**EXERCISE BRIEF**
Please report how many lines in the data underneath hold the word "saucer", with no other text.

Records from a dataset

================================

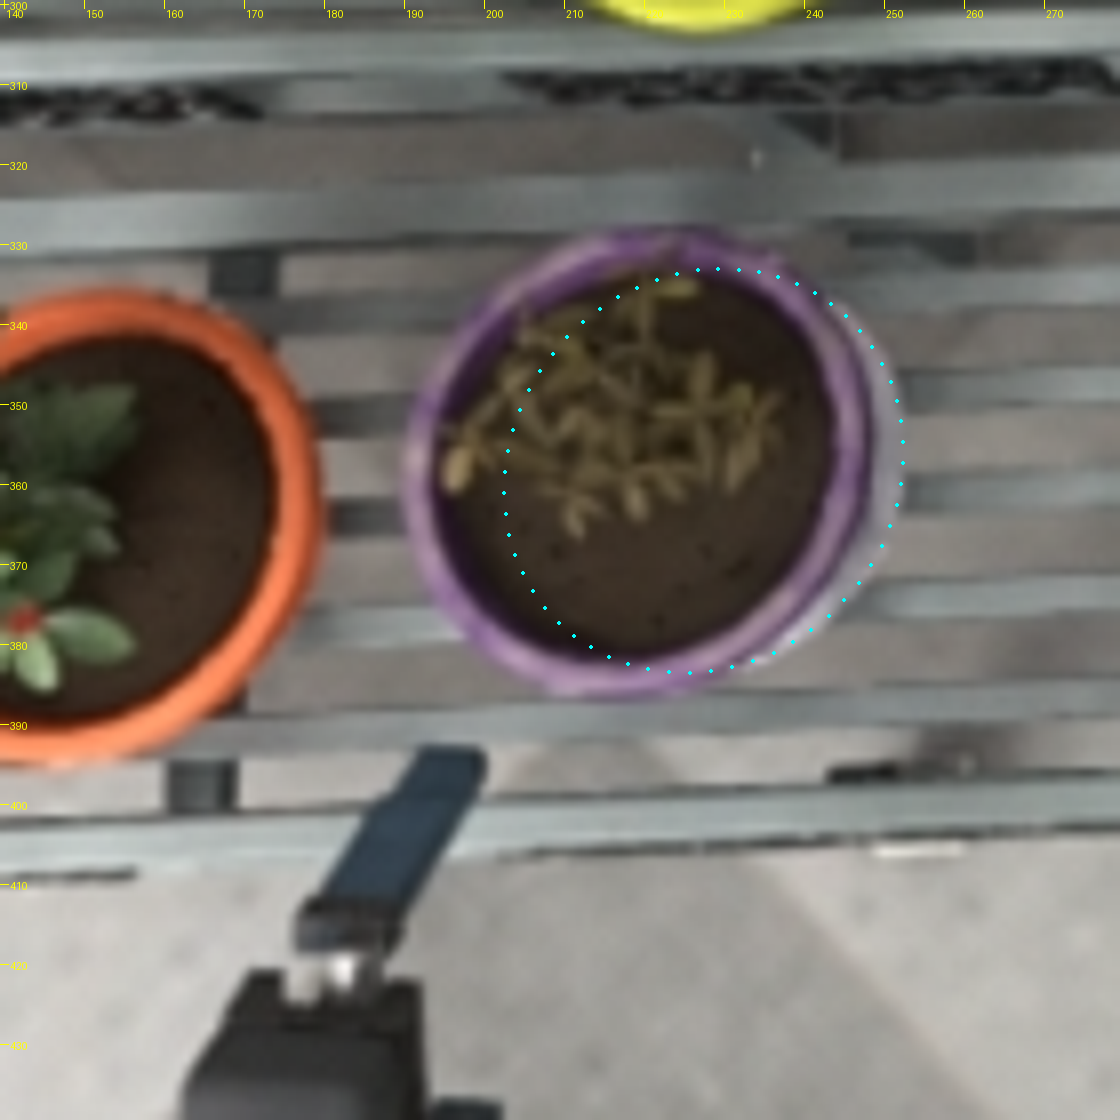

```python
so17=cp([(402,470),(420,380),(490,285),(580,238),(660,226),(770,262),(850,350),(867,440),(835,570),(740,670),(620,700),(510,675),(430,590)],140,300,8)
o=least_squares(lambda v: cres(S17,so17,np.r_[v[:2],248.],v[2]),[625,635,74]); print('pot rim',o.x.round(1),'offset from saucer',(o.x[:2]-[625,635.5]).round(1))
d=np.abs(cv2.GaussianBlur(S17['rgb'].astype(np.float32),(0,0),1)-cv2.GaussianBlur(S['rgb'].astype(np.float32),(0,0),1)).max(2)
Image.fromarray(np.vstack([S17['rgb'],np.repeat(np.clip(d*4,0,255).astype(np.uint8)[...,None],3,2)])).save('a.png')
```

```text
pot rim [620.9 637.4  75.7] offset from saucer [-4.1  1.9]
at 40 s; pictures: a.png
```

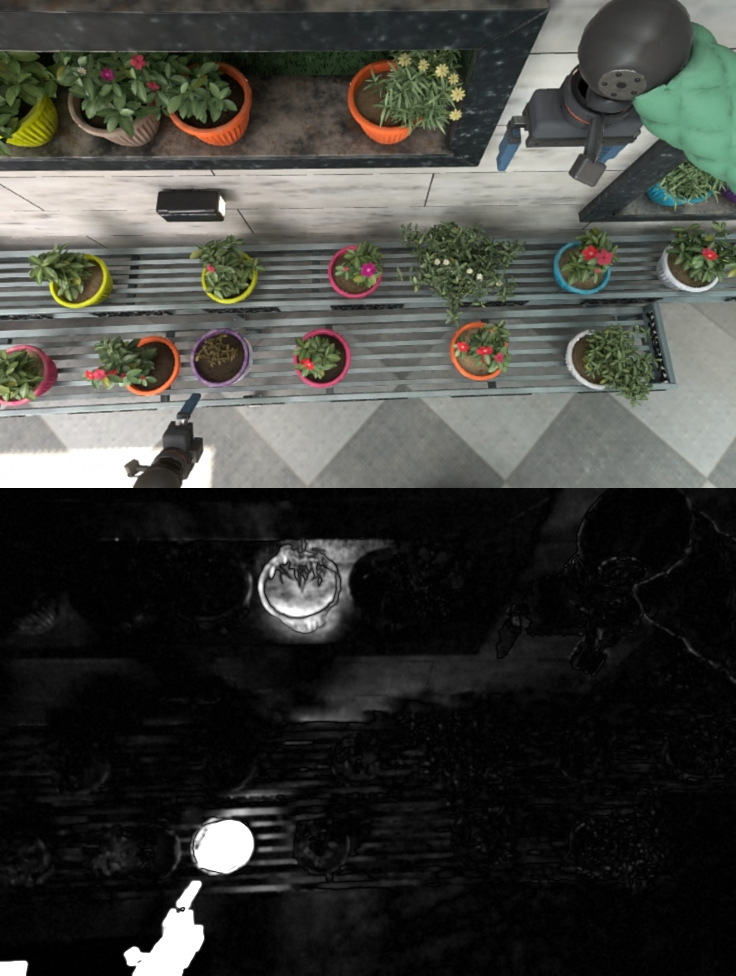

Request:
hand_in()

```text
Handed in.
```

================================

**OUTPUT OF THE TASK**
2